A lower noise figure (NF) indicates better receiver performance, as the received signal has less additional noise. This is important for the following reasons:
- It enables a receiver to detect weak signals in a noisy environment
- It improves the accuracy and reliability of the signal measurements, such as signal strength, frequency, and modulation— integral to accurate monitoring
However, achieving a low noise figure is difficult, especially in high-frequency applications such as law enforcement. Thermal noise, caused by the random movement of electrons in the receiver components, is a principal source of noise. Other noise sources include amplifier noise, flicker noise, and intermodulation distortion. Several techniques can be deployed to minimize NF and improve receiver performance in RF monitoring, such as using low-noise amplifiers, filtering out unwanted signals, using proper shielding and grounding, and optimizing the design and placement of the receiver components.
The importance of wideband
Another challenge for the security services is not knowing what they are looking for. They need a signal-agnostic system that can search for unknown signals in a wide frequency range so new sources can be identified, demodulated, and decoded in real time to support insightful decision making.
A 9 kHz-40 GHz RF receiver, for example, enables real-time monitoring of multiple frequency ranges, including handheld trunked radios and Radars. Similarly, a 100 MHz bandwidth capacity allows for a more comprehensive and detailed analysis of frequency hopping signals.
The consequence of substandard receiver sensitivity
During a covert operation, the RF environment can change very quickly, and adversaries will leverage RFI and noise floor to disrupt or interrupt legitimate communications channels. Special operational forces hunting down these adverse tactics require a spectrum monitoring system with configurable receiver sensitivity and dynamic range capabilities so they can detect, track, geolocate, and combine frequency ranges emitted just above the noise floor.

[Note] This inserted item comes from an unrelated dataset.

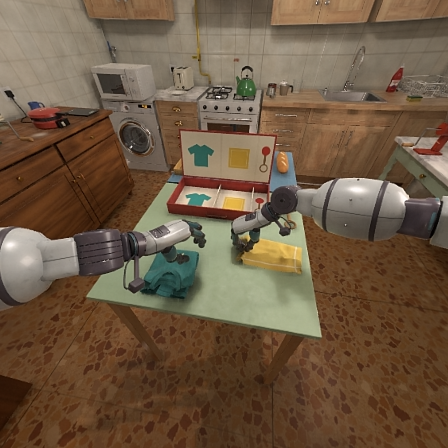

A congested RF spectrum makes accurate RF monitoring difficult
With dependency on wireless RF at an all-time high, it has become readily apparent that the open RF spectrum is an invaluable asset financially, politically, and economically. As such, it is tightly regulated by government agencies in many countries to ensure it is being used in a way that does not cause interference or disrupt other users.
The RF spectrum is also a finite resource that is becoming increasingly congested, with armed forces, law enforcement organizations, government bodies, and commercial organizations increasingly required to share frequency ranges. The congestion challenge has been amplified with the advent of 5G, IoT, and automation as they are further fuelling the RFI dilemma. Moreover, many RFI sources, particularly intentional RFI, emit close to the noise floor and are incredibly difficult to hunt down without a super-sensitive RF receiver.
Powerful spectrum analyzers with highly sensitive receiver capabilities are integral to detecting RF transmissions, monitoring illicit activities, and obtaining greater situational awareness for effective decision-making. Trying to locate the source of RF signals, illicit or otherwise, is an arduous task without the ability to measure RF signal strength and properties dynamically.
You need to quickly determine whether the source is an illegal transmitter, a frequency out of spec, an industrial controller interfering with an adjacent band, or just a poor connection. The RF receivers must, therefore, offer several key features, including a high tuning range, customizable data collection, communication interception as well as accurate signal decoding, demodulating, and decrypting capabilities. The financial costs of not having accurate monitoring capabilities are enormous; the human costs could be even worse.